Perceptual Asymmetries in Schizophrenia: Subtype Differences in Left Hemisphere Dominance for Dichotic Fused Words

Michelle S. Friedman, M.A., Gerard E. Bruder, Ph.D., Paul G. Nestor, Ph.D., Barbara K. Stuart, B.A., Xavier F. Amador, Ph.D., and Jack M. Gorman, M.D.

OBJECTIVE: Dichotic listening techniques have been used to study hemispheric dominance for language in schizophrenia. The authors’ goal was to compare subjects with paranoid and undifferentiated subtypes of schizophrenia. METHOD: The Fused Rhymed Words Test was used to compare perceptual asymmetries in 16 patients with paranoid schizophrenia, 28 patients with undifferentiated schizophrenia, and 29 healthy comparison subjects. RESULTS: Patients with paranoid schizophrenia had the largest left hemisphere advantage and patients with undifferentiated schizophrenia had the smallest. The asymmetry of healthy subjects was intermediate.
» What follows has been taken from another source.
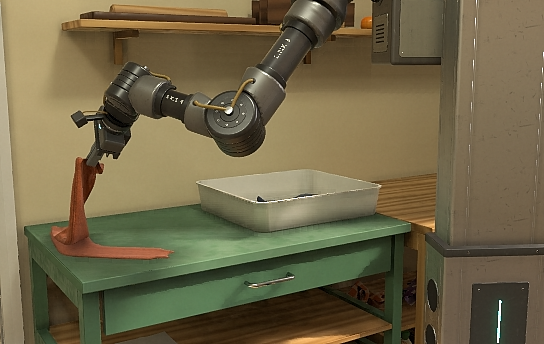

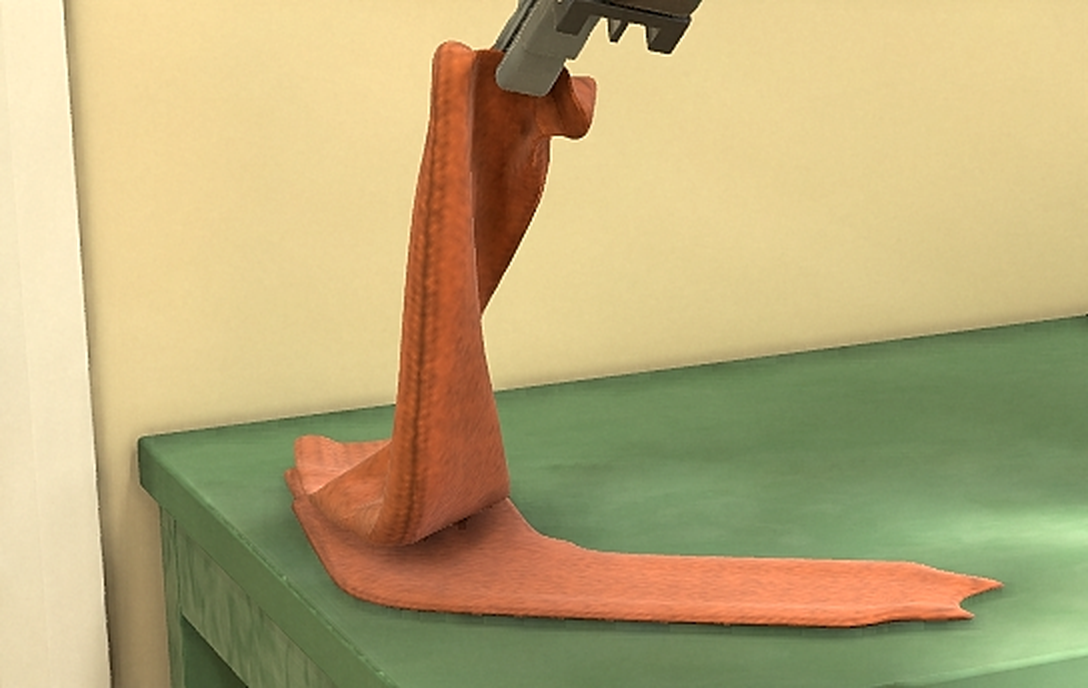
Hemisphere advantage varied as a function of gender only in the patients with undifferentiated schizophrenia. CONCLUSIONS: The findings support the hypotheses that undifferentiated schizophrenia is associated with underactivation of left hemisphere resources for verbal processing and that paranoid schizophrenia is characterized by preserved left hemisphere processing.